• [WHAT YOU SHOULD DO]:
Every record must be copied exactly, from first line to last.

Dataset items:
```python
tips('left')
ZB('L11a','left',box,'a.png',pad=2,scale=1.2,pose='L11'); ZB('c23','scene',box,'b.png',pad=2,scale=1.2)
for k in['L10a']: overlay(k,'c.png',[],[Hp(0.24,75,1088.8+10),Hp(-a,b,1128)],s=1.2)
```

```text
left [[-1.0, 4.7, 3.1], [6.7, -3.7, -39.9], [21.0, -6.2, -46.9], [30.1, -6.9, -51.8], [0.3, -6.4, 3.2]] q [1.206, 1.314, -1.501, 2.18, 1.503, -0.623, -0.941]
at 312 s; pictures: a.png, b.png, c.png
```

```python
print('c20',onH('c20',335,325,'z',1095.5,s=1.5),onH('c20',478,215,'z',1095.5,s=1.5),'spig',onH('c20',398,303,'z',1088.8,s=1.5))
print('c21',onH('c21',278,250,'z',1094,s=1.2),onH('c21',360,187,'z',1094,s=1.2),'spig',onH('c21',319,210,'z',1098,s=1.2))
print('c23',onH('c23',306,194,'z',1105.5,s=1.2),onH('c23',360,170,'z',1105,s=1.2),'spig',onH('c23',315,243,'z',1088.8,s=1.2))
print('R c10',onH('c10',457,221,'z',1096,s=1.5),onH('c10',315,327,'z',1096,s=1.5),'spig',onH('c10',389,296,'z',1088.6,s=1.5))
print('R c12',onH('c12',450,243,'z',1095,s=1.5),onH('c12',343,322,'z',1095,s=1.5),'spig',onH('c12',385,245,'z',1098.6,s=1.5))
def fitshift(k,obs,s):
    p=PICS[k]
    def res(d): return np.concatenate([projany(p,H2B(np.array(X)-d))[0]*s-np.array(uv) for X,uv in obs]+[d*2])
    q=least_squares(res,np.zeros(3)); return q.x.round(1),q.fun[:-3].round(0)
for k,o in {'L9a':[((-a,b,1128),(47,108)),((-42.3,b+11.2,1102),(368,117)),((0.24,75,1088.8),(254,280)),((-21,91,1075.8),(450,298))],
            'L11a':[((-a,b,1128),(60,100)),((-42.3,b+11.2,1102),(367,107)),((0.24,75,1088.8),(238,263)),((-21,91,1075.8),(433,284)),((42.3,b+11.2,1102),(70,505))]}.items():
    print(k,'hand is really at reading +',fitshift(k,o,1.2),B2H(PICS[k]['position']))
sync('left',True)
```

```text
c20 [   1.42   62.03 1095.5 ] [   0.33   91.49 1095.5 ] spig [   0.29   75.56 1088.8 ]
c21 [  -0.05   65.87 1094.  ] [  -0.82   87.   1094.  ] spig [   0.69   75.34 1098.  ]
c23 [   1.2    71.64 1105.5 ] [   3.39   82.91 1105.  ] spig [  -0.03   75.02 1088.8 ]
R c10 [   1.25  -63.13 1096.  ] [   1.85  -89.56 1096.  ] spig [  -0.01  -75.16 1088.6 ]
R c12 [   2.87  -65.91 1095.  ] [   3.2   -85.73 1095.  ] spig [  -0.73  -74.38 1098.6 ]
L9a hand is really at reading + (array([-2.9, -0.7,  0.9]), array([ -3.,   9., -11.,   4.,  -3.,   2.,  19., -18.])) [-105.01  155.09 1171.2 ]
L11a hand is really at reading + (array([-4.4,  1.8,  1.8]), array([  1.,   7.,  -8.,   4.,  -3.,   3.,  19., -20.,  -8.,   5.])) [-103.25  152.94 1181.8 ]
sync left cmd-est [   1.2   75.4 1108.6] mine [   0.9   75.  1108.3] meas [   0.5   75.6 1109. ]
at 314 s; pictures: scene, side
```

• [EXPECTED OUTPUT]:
```python
tips('left')
ZB('L11a','left',box,'a.png',pad=2,scale=1.2,pose='L11'); ZB('c23','scene',box,'b.png',pad=2,scale=1.2)
for k in['L10a']: overlay(k,'c.png',[],[Hp(0.24,75,1088.8+10),Hp(-a,b,1128)],s=1.2)
```

```text
left [[-1.0, 4.7, 3.1], [6.7, -3.7, -39.9], [21.0, -6.2, -46.9], [30.1, -6.9, -51.8], [0.3, -6.4, 3.2]] q [1.206, 1.314, -1.501, 2.18, 1.503, -0.623, -0.941]
at 312 s; pictures: a.png, b.png, c.png
```

```python
print('c20',onH('c20',335,325,'z',1095.5,s=1.5),onH('c20',478,215,'z',1095.5,s=1.5),'spig',onH('c20',398,303,'z',1088.8,s=1.5))
print('c21',onH('c21',278,250,'z',1094,s=1.2),onH('c21',360,187,'z',1094,s=1.2),'spig',onH('c21',319,210,'z',1098,s=1.2))
print('c23',onH('c23',306,194,'z',1105.5,s=1.2),onH('c23',360,170,'z',1105,s=1.2),'spig',onH('c23',315,243,'z',1088.8,s=1.2))
print('R c10',onH('c10',457,221,'z',1096,s=1.5),onH('c10',315,327,'z',1096,s=1.5),'spig',onH('c10',389,296,'z',1088.6,s=1.5))
print('R c12',onH('c12',450,243,'z',1095,s=1.5),onH('c12',343,322,'z',1095,s=1.5),'spig',onH('c12',385,245,'z',1098.6,s=1.5))
def fitshift(k,obs,s):
    p=PICS[k]
    def res(d): return np.concatenate([projany(p,H2B(np.array(X)-d))[0]*s-np.array(uv) for X,uv in obs]+[d*2])
    q=least_squares(res,np.zeros(3)); return q.x.round(1),q.fun[:-3].round(0)
for k,o in {'L9a':[((-a,b,1128),(47,108)),((-42.3,b+11.2,1102),(368,117)),((0.24,75,1088.8),(254,280)),((-21,91,1075.8),(450,298))],
            'L11a':[((-a,b,1128),(60,100)),((-42.3,b+11.2,1102),(367,107)),((0.24,75,1088.8),(238,263)),((-21,91,1075.8),(433,284)),((42.3,b+11.2,1102),(70,505))]}.items():
    print(k,'hand is really at reading +',fitshift(k,o,1.2),B2H(PICS[k]['position']))
sync('left',True)
```

```text
c20 [   1.42   62.03 1095.5 ] [   0.33   91.49 1095.5 ] spig [   0.29   75.56 1088.8 ]
c21 [  -0.05   65.87 1094.  ] [  -0.82   87.   1094.  ] spig [   0.69   75.34 1098.  ]
c23 [   1.2    71.64 1105.5 ] [   3.39   82.91 1105.  ] spig [  -0.03   75.02 1088.8 ]
R c10 [   1.25  -63.13 1096.  ] [   1.85  -89.56 1096.  ] spig [  -0.01  -75.16 1088.6 ]
R c12 [   2.87  -65.91 1095.  ] [   3.2   -85.73 1095.  ] spig [  -0.73  -74.38 1098.6 ]
L9a hand is really at reading + (array([-2.9, -0.7,  0.9]), array([ -3.,   9., -11.,   4.,  -3.,   2.,  19., -18.])) [-105.01  155.09 1171.2 ]
L11a hand is really at reading + (array([-4.4,  1.8,  1.8]), array([  1.,   7.,  -8.,   4.,  -3.,   3.,  19., -20.,  -8.,   5.])) [-103.25  152.94 1181.8 ]
sync left cmd-est [   1.2   75.4 1108.6] mine [   0.9   75.  1108.3] meas [   0.5   75.6 1109. ]
at 314 s; pictures: scene, side
```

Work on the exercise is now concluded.